子のない夫も遺族厚生年金を受け取れるようになる

現行制度では、男性は働けるわけだから、子のない夫は会社員等の妻が亡くなった場合でも遺族厚生年金は60歳まで受け取ることができない、という整理である。

それが、この改正案では、男女差をなくし、子のない夫でも妻と同様に5年間遺族厚生年金を受け取ることができるようになる。

30~64歳の子のない妻の遺族厚生年金が生涯給付→5年給付に変更となることの問題点

女性の就業率が男性と遜色ないとか、性差による固定的役割分担を前提としないというのは分かるが、現実的な問題として、女性の正規雇用比率も考えなくてはならない。

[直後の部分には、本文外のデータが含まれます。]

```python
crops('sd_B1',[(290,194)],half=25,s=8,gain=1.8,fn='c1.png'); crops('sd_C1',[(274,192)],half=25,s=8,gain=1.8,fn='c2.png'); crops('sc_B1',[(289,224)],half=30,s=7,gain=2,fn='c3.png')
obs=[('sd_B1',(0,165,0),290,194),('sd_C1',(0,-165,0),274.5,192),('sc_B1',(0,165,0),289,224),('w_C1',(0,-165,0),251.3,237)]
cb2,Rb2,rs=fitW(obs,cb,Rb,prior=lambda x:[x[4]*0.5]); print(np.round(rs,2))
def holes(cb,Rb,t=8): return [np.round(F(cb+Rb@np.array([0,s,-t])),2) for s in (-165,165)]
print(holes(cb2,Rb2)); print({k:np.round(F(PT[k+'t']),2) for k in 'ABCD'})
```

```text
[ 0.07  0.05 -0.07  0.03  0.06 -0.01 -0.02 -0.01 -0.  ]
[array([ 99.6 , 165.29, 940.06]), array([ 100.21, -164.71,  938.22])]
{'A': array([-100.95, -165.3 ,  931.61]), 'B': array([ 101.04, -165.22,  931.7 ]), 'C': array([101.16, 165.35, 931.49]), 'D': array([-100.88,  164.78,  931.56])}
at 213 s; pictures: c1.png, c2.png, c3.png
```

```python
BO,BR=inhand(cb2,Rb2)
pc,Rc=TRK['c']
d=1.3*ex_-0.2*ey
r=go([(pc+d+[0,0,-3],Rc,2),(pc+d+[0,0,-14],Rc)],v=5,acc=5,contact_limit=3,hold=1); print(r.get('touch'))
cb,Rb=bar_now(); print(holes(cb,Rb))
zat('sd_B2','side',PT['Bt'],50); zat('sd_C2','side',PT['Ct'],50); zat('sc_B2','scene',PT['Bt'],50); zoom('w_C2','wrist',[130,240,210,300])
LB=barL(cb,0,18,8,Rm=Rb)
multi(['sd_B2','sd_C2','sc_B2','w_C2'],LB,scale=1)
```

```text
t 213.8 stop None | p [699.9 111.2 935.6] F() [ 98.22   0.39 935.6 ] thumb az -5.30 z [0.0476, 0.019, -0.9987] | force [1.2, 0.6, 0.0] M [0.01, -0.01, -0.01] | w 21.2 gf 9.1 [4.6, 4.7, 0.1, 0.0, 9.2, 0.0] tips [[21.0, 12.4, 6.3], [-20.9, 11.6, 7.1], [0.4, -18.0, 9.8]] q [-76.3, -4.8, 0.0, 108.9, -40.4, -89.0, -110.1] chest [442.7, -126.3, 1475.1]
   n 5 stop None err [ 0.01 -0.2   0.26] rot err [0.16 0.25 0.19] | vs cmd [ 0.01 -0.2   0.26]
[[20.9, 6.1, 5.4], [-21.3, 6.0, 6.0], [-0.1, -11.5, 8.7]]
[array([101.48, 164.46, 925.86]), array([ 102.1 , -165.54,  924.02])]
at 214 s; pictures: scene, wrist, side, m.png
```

「女性でも働ける/働いているんだから、子供がいないなら遺族厚生年金は5年で十分だよね」という今回の改正案。

しかし、働いているといっても女性の正規雇用比率は低く、30代以降は半分以下が実態。

非正規雇用であれば賃金も低く、会社員の夫が亡くなった場合、生活水準は相当落ちることが予想される。

男女差をなくしていこう、という方向性はいいと思う。ただ、該当する女性にとっては大きな変更となる。

しかし夫が亡くなることを前提にしているから、自分が将来この改正で影響を受けるという想像はつかない。顕在化していない人たちを対象とした改正だから反対意見は出にくい。

子のない30歳以上の妻については、これまでが優遇され過ぎていて、男女間の不公平がなくなると見るべきかもしれない。この法案が可決されれば数年内に施行されるのだろう。